Рыцарь с интересом взглянул в открывшийся проем, но не увидел за ним ничего. Ровным счетом ничего. Кроме клубящегося густого тумана, что напоминал хорошо взбитые сливки. И туман этот находился в непрерывном движении. Выглядело все как-то не слишком обнадеживающе, если не сказать – малоприятно. Но ничего другого ему (увы!) не предлагали, и Эгберт… что ж, Эгберт решился. Сглотнул, перекрестился, трижды плюнул через левое плечо и, крепко зажмурившись, шагнул вперед.

Дверь тут же с треском захлопнулась, хорошенько наподдав ему по заду. Туман сгустился, заворочался, становясь все более и более вязким. Эгберт пытался барахтаться и поневоле чувствовал себя лягушкой, сдуру шлепнувшийся в горшок с жирной сметаной. Он бултыхался (порою переворачиваясь вверх ногами) до тех пор, пока откуда-то сверху (а, может, и снизу? после десяти-пятнадцати круговращений рыцарь, честно говоря, уже плохо ориентировался, где тут верх, а где тут низ) не услышал знакомый смех. Скрипучий, дребезжащий, порой – визгливый, ну, просто омерзительный! Словно кто-то пытался тупым ножом перепилить кусок железа или с поистине садистским удовольствием водил гвоздем по стеклу.

Затем невидимая сила еще пару раз крутанула рыцаря. Она тормошила его, щипала за бока, дергала за волосы, кусала за уши. Наконец, натешилась и… отпустила. Белесый туман внезапно рассеялся, дверь распахнулась – и рыцарь увидел над собой чистое, без единого облачка, полуденное небо. Нахально-яркого голубого цвета. Знойное марево, колыхаясь, висело в воздухе.

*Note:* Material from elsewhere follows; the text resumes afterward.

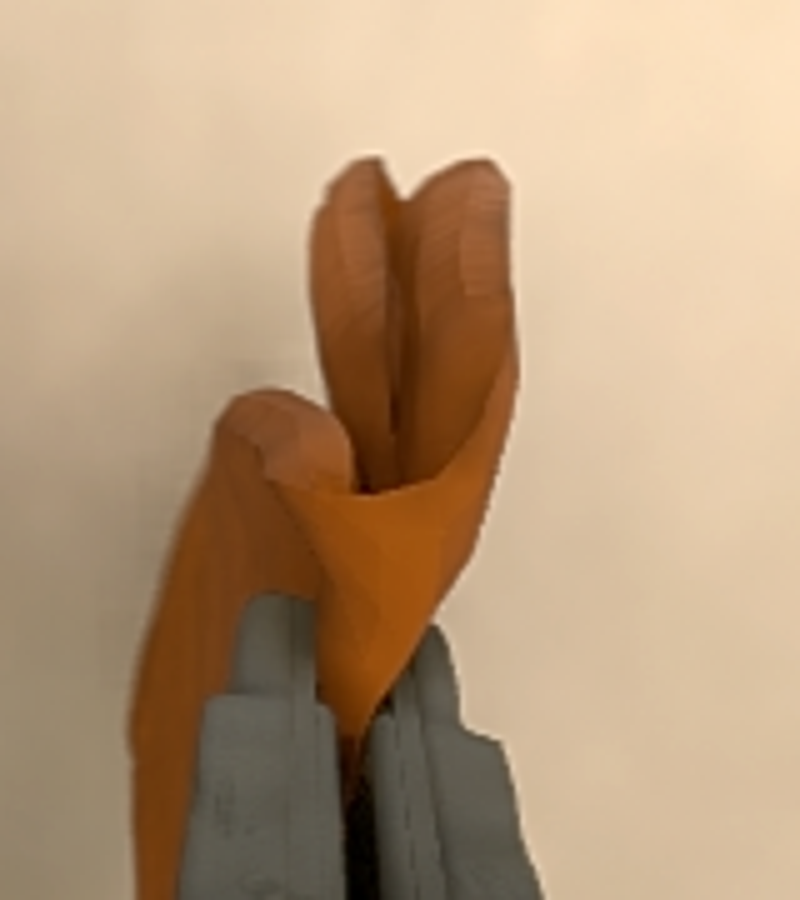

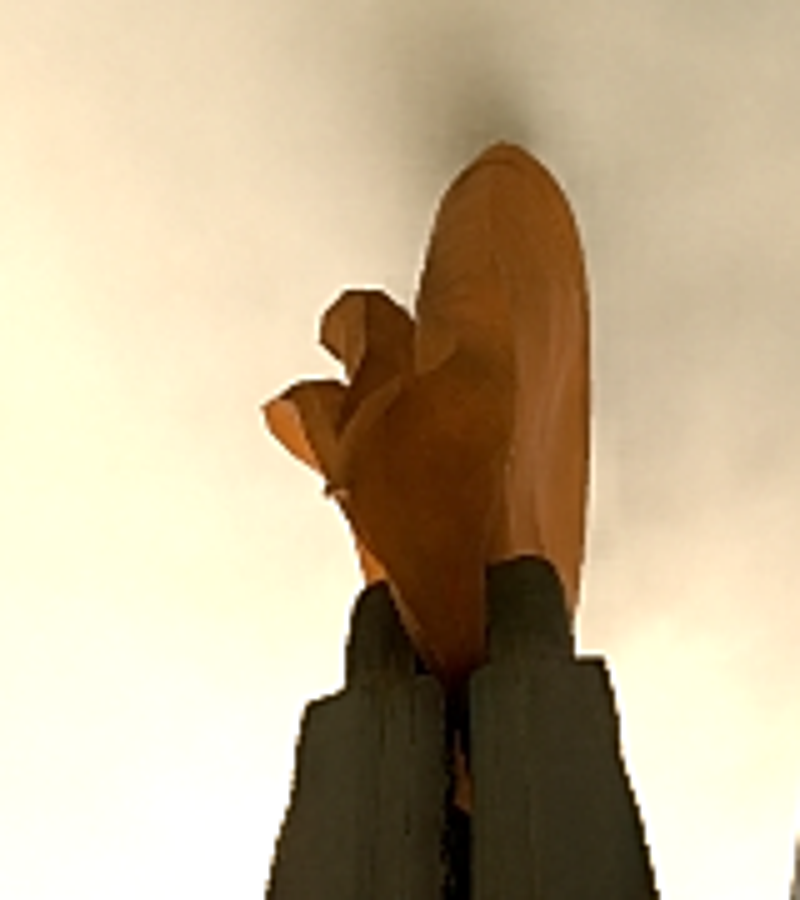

Эгберт лежал на вершине холма, среди зелени трав, густых и шелковистых, как волосы его невесты (разумеется, не прежней, а нынешней). Огромная бабочка «маркиза» лениво порхала над самым его лицом. Ее изумрудно-синие крылья вдоль и поперек были испещрены золотыми прожилками и осыпаны сверкающей пыльцой. Вскоре она утомилась, грациозно опустилась на кончик благородного рыцарского носа и принялась неторопливо чистить усики. Эгберт чихнул, стряхнув непрошеную гостью, почесал нос и сел. Внизу, всего в каких-нибудь ста метрах, простирались (ура! ура! гопля-ля-а!) его владения.

Неподалеку на траве рыцарь, к величайшему своему изумлению, увидел прапра…дедовский меч. Це-ле-охонький! Его меч, который лежал и весело сверкал на солнце. Дорогая, любимая, ненаглядная Мелинда… она все-таки сделала это. Огненная волна поднялась в груди Эгберта. Сердце его заколотилось, затрепыхалось, забухало. Рыцарь еще раз взглянул на меч. Ах, Мелинда, Мелин-да-а… Это ли не доказательство ее любви? Вот оно, счастье!

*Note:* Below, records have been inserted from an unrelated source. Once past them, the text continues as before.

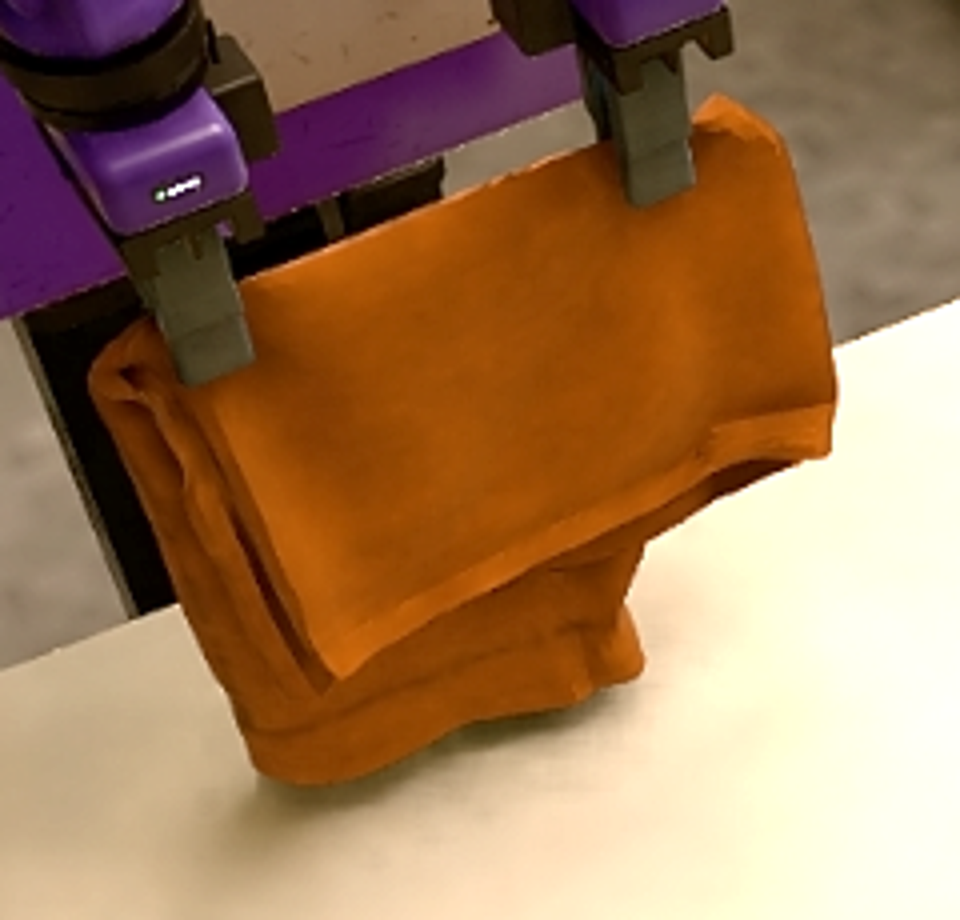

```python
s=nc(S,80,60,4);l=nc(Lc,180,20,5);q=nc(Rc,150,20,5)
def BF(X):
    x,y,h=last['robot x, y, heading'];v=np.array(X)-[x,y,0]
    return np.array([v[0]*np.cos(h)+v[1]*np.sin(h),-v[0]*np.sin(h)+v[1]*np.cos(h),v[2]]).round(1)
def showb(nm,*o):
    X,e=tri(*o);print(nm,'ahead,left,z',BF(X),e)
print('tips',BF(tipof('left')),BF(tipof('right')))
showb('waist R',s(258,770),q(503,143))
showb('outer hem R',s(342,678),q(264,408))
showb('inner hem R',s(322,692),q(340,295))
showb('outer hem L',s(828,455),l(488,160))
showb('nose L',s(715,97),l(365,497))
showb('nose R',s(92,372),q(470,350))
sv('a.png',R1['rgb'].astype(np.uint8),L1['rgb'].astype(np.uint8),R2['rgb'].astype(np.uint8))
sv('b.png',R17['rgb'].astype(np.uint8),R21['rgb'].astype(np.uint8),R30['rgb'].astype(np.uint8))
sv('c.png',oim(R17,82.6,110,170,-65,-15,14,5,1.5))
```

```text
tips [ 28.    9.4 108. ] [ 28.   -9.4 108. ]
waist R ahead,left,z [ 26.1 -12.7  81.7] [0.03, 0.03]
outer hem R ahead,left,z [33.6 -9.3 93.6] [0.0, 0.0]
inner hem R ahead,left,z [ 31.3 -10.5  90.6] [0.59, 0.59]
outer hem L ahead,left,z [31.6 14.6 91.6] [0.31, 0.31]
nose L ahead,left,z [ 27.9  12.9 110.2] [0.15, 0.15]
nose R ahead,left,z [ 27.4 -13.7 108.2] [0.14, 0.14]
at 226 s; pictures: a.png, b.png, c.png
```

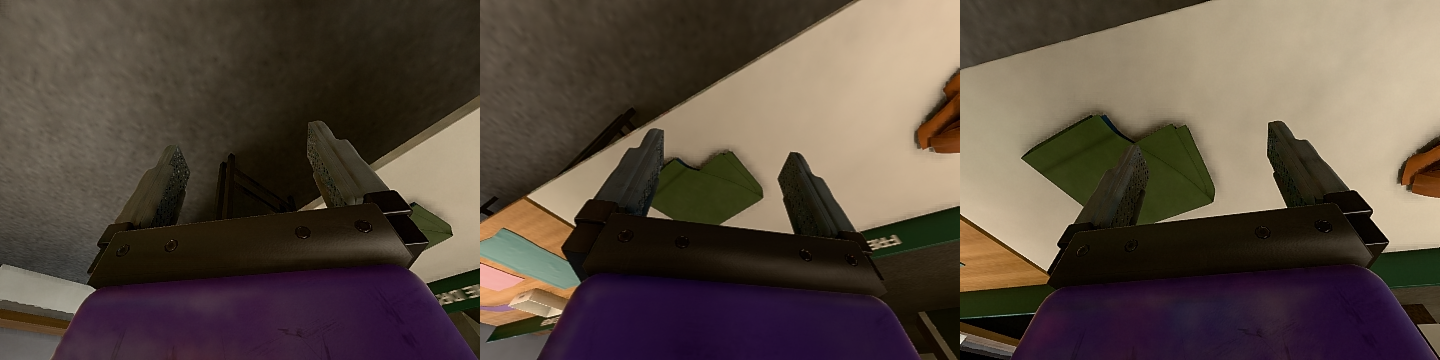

Он решительно встал. Опоясался мечом. И спокойным, уверенным шагом направился домой. Горячий воздух окутывал тело Эгберта, и каждый следующий шаг казался тяжелей предыдущего, но рыцарю было плевать на подобные мелочи. На душе у него (в кои-то веки) стало легко. И все приключившиеся с ним неприятности и недоразумения показались ему сущими пустяками и чепухой. Нелепым сном, всего-то лишь нелепым сном! (Такой случается, когда пожадничаешь за обедом.)

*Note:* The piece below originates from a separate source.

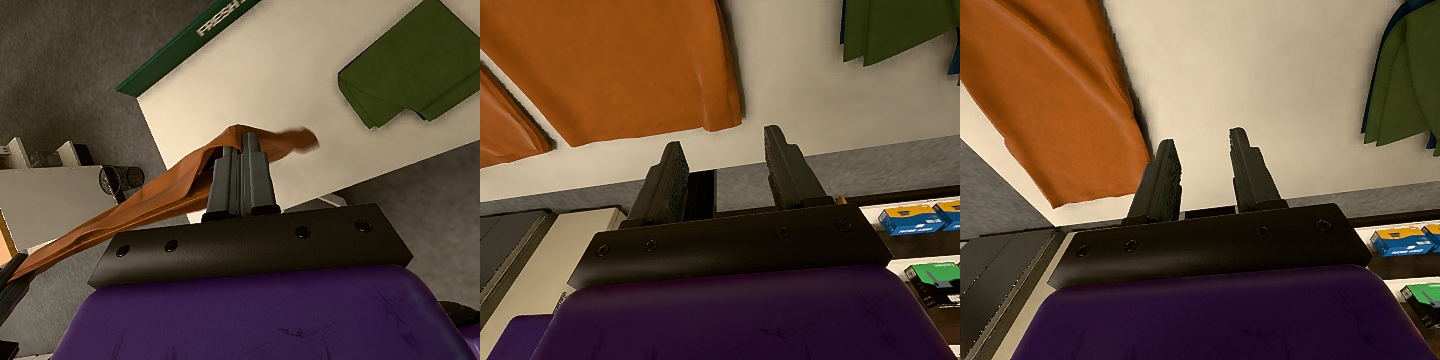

Эгберт-Филипп, барон Бельвердейский, прибавил шаг, потом еще и еще, и вскоре, как в детстве, вприпрыжку побежал с холма. На бегу он громко, заливисто смеялся. Он был абсолютно, бесконечно, невероятно – ну, просто не-вы-но-си-мо! – счастлив.


Глава двадцать шестая

– Фу! Он старый, он урод. Фу!

– Дура! Он богатый!

– Фу!

– Стра-ашно, ужжа-а-асно богатый!

– Вот именно! И, при этом, страшный и ужасный! Фу!

– А еще он…

Черноволосая головка, с густо перевитыми жемчугом кудрями, склонилась в сторону увитой лентами и розами белокурой. Слов девушки было не разобрать: сплошное «бу-бу-бу» и «шу-шу-шу».

– Фу! – отшатнулась белокурая. – Нет, правда?! Ф-фууу!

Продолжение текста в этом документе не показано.